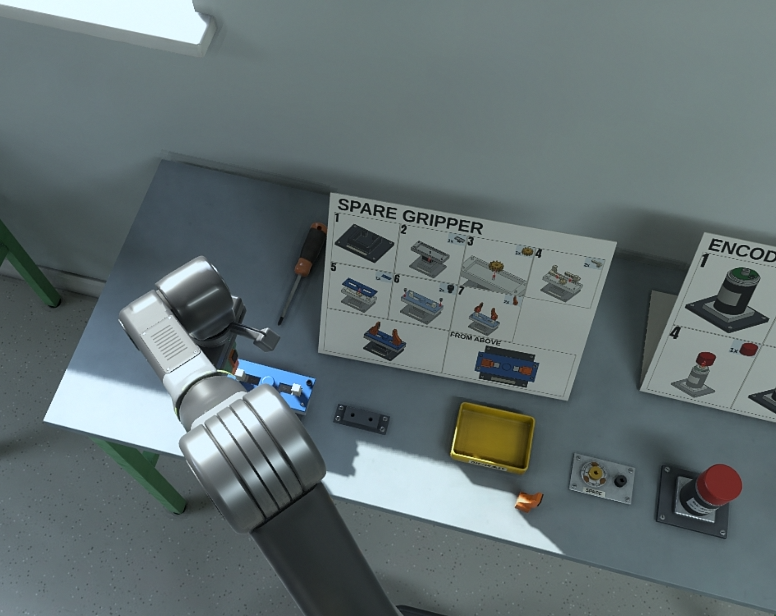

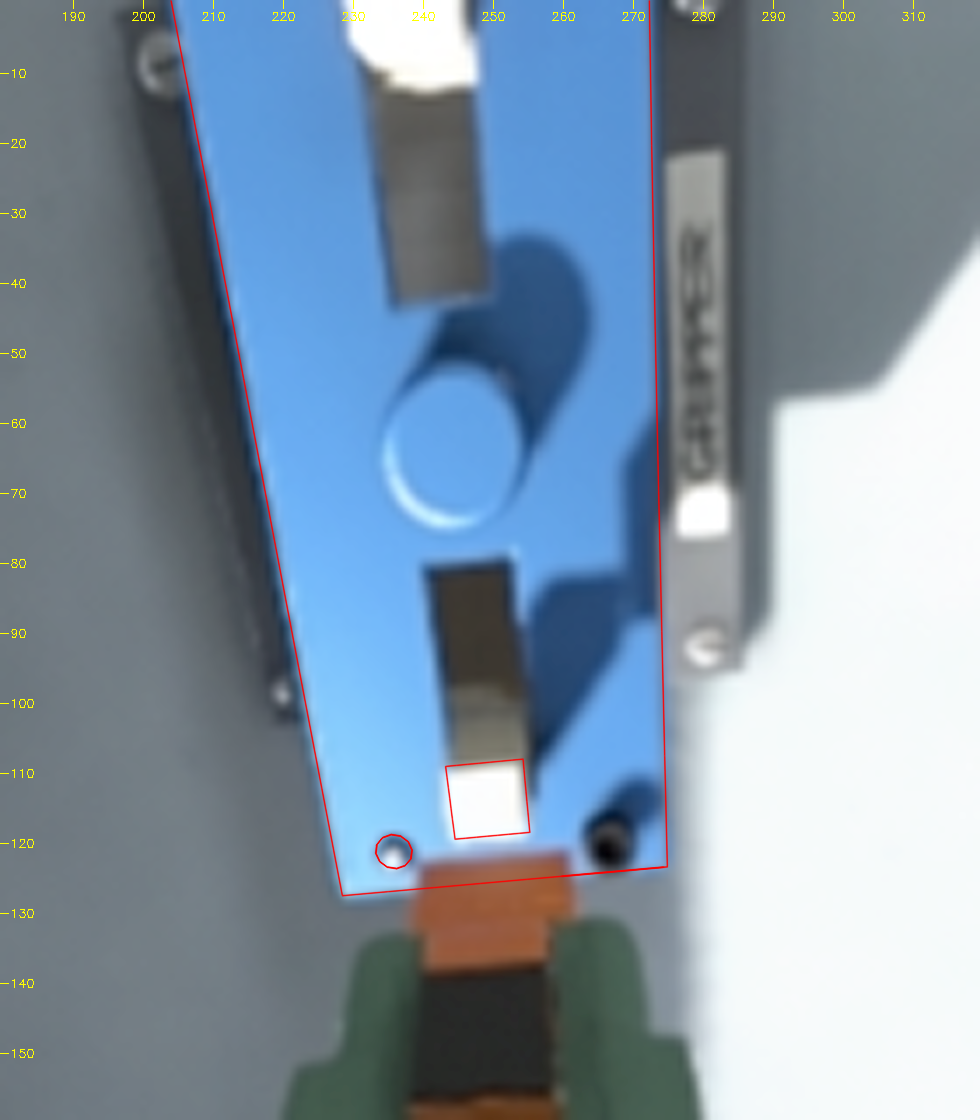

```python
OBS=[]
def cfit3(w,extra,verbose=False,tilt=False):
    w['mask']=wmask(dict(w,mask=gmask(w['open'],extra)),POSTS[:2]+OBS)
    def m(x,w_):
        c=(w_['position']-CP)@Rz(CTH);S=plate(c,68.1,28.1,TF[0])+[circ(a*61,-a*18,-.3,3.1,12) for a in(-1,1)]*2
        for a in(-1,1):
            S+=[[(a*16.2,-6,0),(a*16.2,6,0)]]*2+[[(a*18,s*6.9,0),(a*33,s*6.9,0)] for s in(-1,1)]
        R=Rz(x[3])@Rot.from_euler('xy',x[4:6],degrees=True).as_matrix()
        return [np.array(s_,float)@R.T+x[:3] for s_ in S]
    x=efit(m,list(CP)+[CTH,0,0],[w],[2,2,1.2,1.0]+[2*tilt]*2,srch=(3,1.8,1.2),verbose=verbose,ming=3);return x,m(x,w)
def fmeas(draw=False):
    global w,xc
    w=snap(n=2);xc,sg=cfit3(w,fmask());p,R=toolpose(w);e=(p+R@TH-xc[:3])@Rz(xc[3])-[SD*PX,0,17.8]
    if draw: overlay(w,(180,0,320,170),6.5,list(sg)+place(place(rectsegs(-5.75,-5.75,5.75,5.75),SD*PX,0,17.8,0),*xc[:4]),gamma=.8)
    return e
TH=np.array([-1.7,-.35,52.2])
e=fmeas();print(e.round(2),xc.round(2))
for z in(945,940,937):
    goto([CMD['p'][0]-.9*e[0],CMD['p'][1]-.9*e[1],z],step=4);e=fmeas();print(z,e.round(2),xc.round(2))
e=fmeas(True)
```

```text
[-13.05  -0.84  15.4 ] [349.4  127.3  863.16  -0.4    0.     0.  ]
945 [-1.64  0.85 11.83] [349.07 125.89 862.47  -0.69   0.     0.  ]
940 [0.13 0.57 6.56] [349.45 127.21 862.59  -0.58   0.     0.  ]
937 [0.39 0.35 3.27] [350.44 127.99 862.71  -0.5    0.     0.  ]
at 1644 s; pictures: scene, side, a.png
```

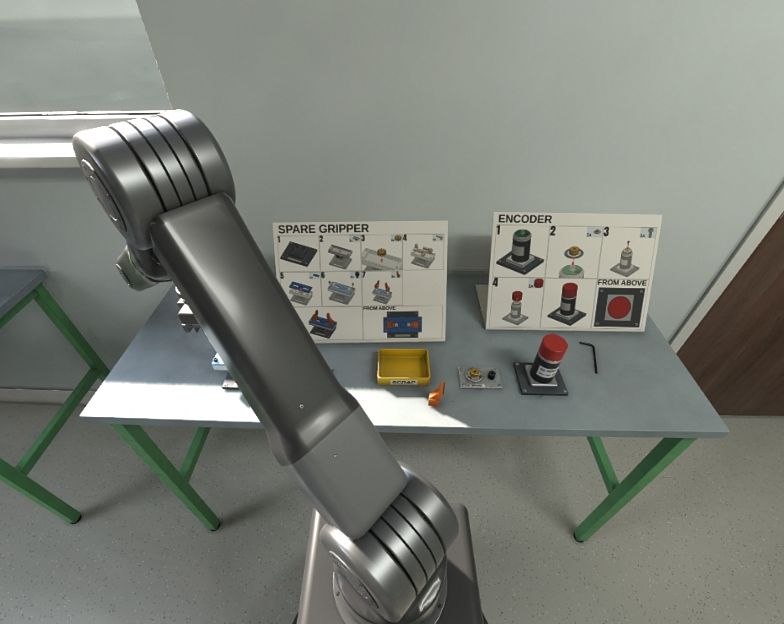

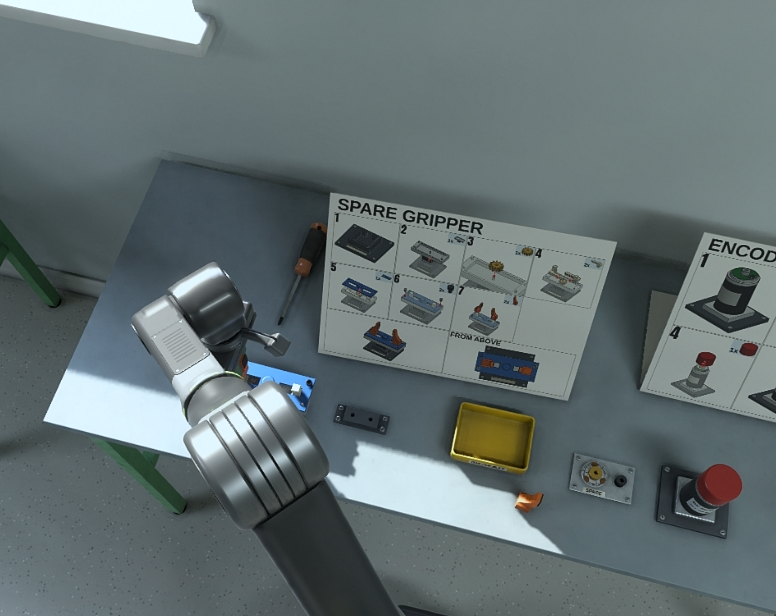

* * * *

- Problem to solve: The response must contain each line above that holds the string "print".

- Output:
e=fmeas();print(e.round(2),xc.round(2))
    goto([CMD['p'][0]-.9*e[0],CMD['p'][1]-.9*e[1],z],step=4);e=fmeas();print(z,e.round(2),xc.round(2))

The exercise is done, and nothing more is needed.